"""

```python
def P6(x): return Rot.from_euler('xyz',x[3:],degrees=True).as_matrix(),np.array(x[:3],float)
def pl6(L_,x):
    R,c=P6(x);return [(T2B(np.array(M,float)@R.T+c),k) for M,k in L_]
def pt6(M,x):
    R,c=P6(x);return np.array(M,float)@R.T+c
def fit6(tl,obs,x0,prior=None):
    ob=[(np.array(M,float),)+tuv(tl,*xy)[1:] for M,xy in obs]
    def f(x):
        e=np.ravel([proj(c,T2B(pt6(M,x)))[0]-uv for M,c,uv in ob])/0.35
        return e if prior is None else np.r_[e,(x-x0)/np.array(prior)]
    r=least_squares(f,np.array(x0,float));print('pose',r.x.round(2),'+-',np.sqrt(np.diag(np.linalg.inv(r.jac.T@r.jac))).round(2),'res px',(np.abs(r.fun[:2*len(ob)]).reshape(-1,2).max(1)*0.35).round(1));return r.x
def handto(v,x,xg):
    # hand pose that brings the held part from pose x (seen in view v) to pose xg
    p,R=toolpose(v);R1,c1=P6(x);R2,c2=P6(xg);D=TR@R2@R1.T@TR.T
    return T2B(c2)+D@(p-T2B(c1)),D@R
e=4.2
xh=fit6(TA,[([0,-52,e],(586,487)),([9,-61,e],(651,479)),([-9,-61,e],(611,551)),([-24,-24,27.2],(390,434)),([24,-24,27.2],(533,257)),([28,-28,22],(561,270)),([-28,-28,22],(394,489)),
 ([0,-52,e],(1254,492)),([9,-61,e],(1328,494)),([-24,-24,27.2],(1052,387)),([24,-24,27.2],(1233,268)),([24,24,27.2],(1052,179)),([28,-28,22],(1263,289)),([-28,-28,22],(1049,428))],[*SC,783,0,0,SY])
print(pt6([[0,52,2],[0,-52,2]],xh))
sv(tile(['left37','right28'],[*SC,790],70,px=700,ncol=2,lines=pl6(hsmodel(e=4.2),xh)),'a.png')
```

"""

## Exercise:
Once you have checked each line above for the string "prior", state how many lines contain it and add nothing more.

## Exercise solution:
2